Effects of mutations on gene expression noise and cellular memory

突变对基因表达噪音和细胞记忆的影响

• 批准号: 7616182
• 负责人: Scott Rifkin
• 金额: $ 1.15万
• 依托单位: MASSACHUSETTS INSTITUTE OF TECHNOLOGY
• 依托单位国家: 美国
• 财政年份: 2007
• 资助国家: 美国
• 起止时间: 2007-05-01 至 2009-06-30
• 项目状态: 已结题
• 来源: https://reporter.nih.gov/project-details/7616182
• 关键词: Alleles; Biochemical; Biochemical Reaction; Biological Models; Buffers; Cell physiology; Cells; Computer Architectures; Disease; Equilibrium; Evolution; Exhibits; Face; Feedback; Fellowship; Galactose; Gene Expression; Genes; Genetic; Genetic Transcription; Genome; Lead; Link; Malignant Neoplasms; Measures; Memory; Modeling; Molds; Molecular; Molecular Probes; Monitor; Mutation; National Research Service Awards; Natural Selections; Noise; Paper; Phenotype; Play; Population Growth; Process; Production; Proteins; Role; Saccharomyces cerevisiae; System; TATA Box; Testing; Transcriptional Activation; Translations; Variant; Yeasts; in vivo; mutant; promoter; protein complex; simulation; theories; trait; transcription factor

DESCRIPTION (provided by applicant): Noise is an inescapable feature of genetic networks, causing variation among genetically identical cells even under identical environmental conditions. Because expression is a multistep process involving many biochemical reactions, many recent studies have conjectured that natural selection can tune levels of noise to avoid fluctuations which could impair cellular function. One important parameter in tests for selection is the rate at which new variation in a trait is generated by mutation. This proposal aims to (1) estimate the rate at which noise and its effects on network activity evolve solely due to mutation, using the well-studied galactose network of Saccharomyces cerevisiae as a model system, (2) measure how robust the key positive feedback loop of this network is to regulatory mutations, and (3) use theory and simulation to analyze the evolution of a basic regulatory network under mutation and selection. Aims (1) and (2) will be pursued through in vivo monitoring of gene and network activity in cells exposed to varying levels of galactose carrying mutations randomly throughout the genome (1), or targeted to a particular network component (2). Mutant alleles play an important role in congenital diseases, and the accumulation of mutations is one of the features of cellular progression to cancer. In both of these cases, mutant alleles probably disrupt normal genetic network functioning, and so it is important to understand how genetic networks buffer the effects of mutations and how easily network function can be compromised.

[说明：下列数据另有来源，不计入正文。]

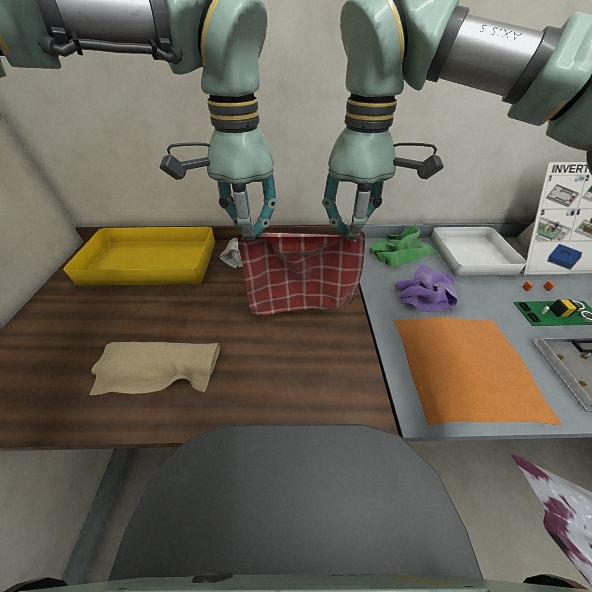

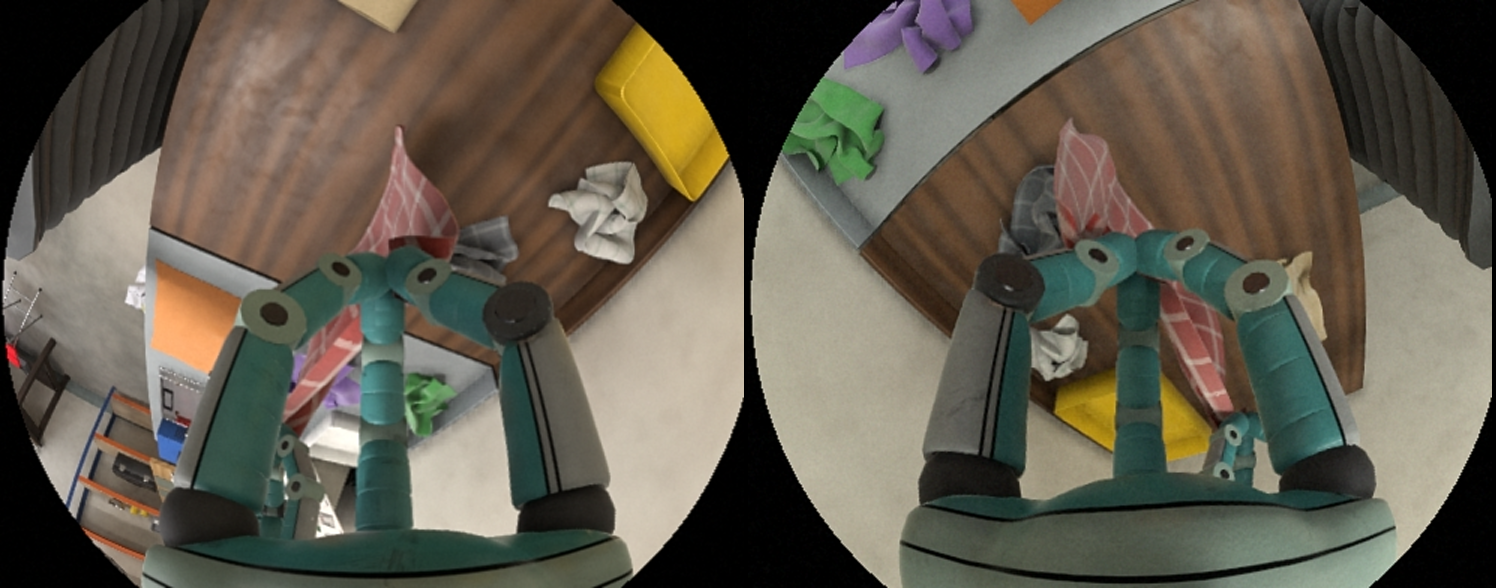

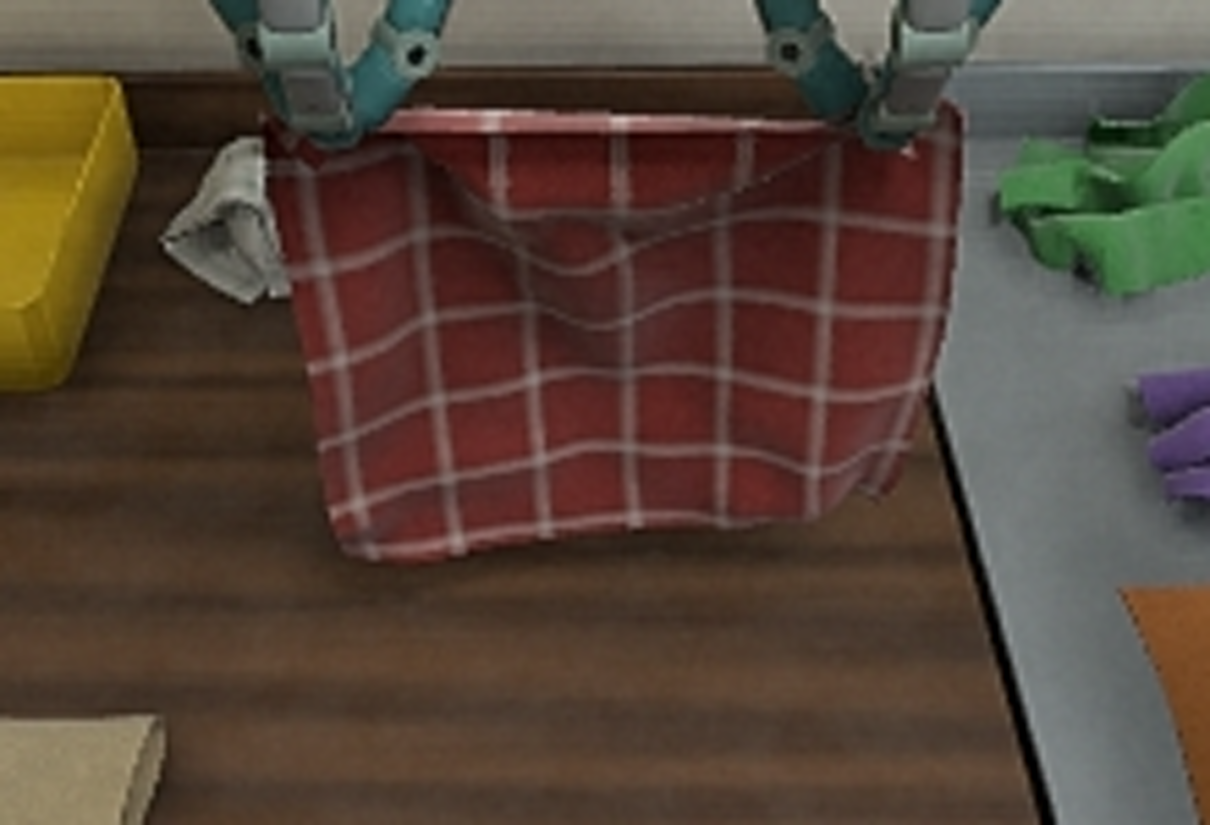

描述（由申请人提供）：噪声是遗传网络的一个不可避免的特征，即使在相同的环境条件下，也会导致遗传相同的细胞之间的变异。由于表达是一个涉及许多生化反应的多步骤过程，许多最近的研究表明，自然选择可以调整噪音水平，以避免可能损害细胞功能的波动。选择试验中的一个重要参数是突变产生性状新变异的速率。该提案旨在（1）使用经过充分研究的酿酒酵母半乳糖网络作为模型系统，估计噪声及其对网络活性的影响仅由于突变而演变的速率，（2）测量该网络的关键正反馈回路对调控突变的鲁棒性，（3）用理论和模拟的方法分析了一个基本调控网络在突变和选择作用下的演化。目的（1）和（2）将通过体内监测暴露于不同水平的半乳糖的细胞中的基因和网络活性来实现，所述半乳糖在整个基因组中随机携带突变（1），或靶向特定的网络组分（2）。突变等位基因在先天性疾病中起着重要作用，突变的积累是细胞进展为癌症的特征之一。在这两种情况下，突变等位基因可能会破坏正常的遗传网络功能，因此了解遗传网络如何缓冲突变的影响以及网络功能如何容易受到损害是很重要的。